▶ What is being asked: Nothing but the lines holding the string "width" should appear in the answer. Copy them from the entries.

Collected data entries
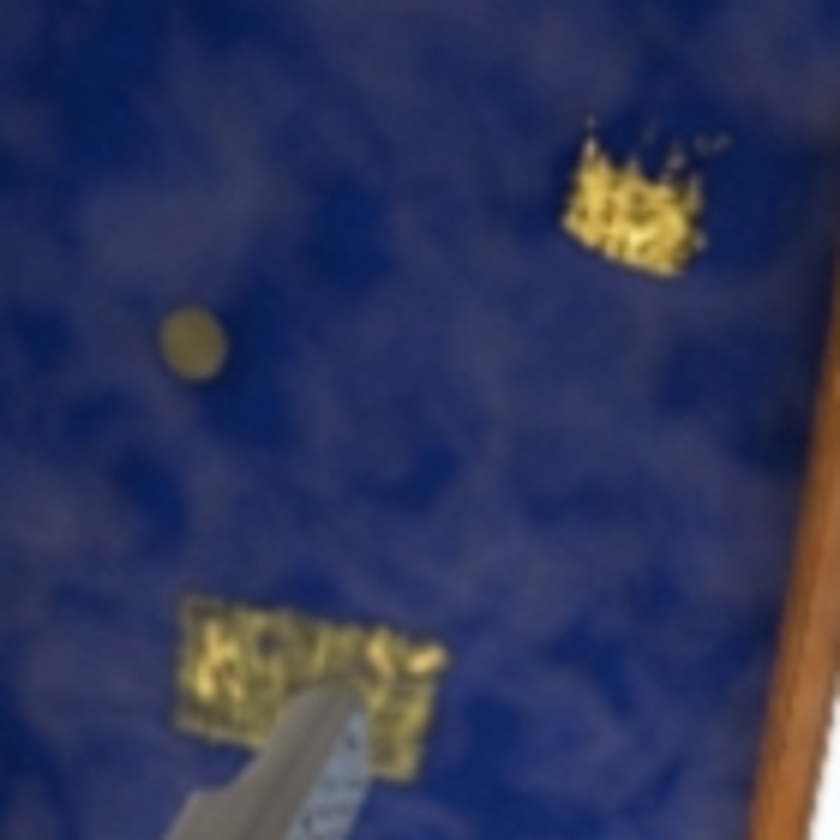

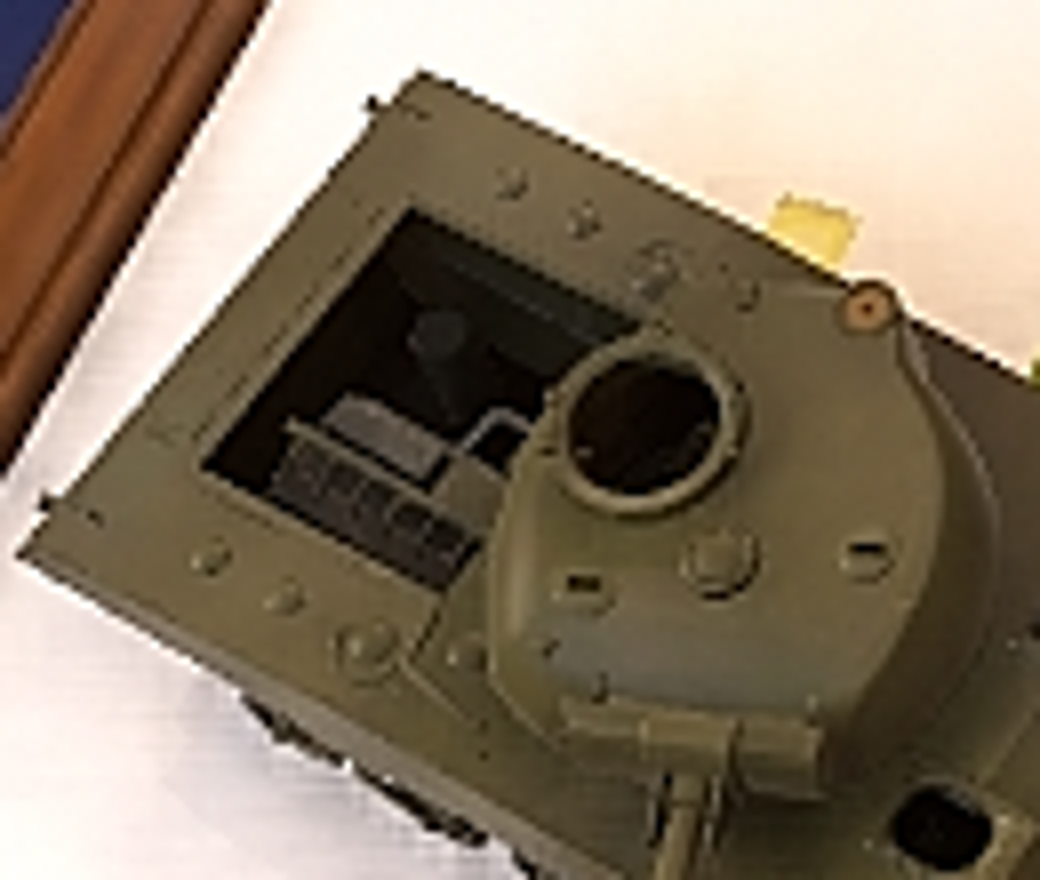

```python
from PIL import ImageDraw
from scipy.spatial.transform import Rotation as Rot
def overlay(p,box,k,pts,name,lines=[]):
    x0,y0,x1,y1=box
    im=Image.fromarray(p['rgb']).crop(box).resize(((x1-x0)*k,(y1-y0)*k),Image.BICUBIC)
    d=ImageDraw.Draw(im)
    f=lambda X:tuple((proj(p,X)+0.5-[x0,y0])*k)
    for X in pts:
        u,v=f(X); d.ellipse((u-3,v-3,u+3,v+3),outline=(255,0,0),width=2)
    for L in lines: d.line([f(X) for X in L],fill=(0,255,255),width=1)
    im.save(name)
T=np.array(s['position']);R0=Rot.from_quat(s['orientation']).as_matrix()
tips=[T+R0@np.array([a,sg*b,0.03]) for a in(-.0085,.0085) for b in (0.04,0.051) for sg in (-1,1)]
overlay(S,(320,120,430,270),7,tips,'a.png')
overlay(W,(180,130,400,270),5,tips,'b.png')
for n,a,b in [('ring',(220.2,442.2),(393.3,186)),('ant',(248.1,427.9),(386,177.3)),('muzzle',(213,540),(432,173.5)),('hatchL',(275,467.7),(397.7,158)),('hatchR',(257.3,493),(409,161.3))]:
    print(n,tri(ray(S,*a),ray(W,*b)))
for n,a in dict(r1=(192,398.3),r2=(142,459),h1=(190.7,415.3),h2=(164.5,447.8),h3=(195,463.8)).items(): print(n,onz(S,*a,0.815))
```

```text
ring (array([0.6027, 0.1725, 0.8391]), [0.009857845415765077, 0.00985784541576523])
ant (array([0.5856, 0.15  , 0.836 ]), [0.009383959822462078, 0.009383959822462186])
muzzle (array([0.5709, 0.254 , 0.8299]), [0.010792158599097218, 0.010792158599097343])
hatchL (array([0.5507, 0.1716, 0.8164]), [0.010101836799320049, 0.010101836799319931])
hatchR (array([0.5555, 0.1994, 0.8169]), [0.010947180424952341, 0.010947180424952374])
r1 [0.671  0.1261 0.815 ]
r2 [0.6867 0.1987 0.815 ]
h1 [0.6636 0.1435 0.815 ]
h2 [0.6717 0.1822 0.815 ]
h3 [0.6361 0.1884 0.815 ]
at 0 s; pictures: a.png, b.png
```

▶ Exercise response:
        u,v=f(X); d.ellipse((u-3,v-3,u+3,v+3),outline=(255,0,0),width=2)
    for L in lines: d.line([f(X) for X in L],fill=(0,255,255),width=1)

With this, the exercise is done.